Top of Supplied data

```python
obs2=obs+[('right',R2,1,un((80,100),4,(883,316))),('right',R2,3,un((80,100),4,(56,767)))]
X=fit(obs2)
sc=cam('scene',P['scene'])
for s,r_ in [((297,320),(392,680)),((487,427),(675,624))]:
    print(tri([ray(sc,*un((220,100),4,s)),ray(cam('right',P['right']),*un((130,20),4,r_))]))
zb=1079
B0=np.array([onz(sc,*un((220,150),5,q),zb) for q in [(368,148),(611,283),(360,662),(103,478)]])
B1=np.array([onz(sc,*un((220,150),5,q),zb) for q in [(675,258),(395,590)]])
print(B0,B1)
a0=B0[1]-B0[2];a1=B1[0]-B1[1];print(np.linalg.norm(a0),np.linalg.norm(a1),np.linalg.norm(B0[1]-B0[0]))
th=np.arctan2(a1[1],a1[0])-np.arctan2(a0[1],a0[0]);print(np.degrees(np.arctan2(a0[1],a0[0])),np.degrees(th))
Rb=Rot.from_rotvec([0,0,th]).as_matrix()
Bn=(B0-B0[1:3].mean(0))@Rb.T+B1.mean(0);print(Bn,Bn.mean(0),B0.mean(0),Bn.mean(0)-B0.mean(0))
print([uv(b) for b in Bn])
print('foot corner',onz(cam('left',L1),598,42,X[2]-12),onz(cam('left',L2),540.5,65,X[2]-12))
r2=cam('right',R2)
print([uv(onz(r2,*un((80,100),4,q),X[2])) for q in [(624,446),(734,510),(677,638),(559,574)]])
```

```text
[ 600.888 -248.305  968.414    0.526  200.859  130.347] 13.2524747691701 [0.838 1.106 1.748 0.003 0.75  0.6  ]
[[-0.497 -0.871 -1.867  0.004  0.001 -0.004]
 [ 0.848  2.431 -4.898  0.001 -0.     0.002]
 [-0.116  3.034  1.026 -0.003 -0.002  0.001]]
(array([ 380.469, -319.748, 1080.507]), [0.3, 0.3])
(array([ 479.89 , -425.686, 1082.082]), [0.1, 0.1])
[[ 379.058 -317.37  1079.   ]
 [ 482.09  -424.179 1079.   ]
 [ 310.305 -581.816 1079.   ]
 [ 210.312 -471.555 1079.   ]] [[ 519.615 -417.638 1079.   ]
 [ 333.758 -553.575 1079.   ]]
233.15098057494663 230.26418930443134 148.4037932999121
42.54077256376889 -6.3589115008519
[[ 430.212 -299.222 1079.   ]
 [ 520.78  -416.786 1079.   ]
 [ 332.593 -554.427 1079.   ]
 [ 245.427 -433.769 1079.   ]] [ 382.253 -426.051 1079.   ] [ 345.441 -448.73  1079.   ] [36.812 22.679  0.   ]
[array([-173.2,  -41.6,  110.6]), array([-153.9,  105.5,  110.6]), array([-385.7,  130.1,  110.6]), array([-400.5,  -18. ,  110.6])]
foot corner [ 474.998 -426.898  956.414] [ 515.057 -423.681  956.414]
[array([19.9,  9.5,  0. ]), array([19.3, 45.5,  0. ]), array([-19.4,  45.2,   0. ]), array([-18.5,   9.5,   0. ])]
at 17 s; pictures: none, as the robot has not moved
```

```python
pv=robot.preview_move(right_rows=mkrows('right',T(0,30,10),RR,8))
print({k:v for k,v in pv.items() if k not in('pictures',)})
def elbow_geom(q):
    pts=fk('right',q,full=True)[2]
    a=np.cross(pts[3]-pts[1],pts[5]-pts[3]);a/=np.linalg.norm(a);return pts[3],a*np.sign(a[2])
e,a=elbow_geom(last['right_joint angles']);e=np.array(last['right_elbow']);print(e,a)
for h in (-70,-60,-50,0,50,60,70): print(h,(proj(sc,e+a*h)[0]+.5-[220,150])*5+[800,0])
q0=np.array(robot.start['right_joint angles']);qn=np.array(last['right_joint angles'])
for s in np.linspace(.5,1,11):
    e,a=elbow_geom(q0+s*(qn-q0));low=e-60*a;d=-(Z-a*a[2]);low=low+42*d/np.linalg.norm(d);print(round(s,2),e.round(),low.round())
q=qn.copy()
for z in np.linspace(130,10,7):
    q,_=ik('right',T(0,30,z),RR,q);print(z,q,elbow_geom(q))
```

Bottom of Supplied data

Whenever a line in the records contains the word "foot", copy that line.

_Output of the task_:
print('foot corner',onz(cam('left',L1),598,42,X[2]-12),onz(cam('left',L2),540.5,65,X[2]-12))
foot corner [ 474.998 -426.898  956.414] [ 515.057 -423.681  956.414]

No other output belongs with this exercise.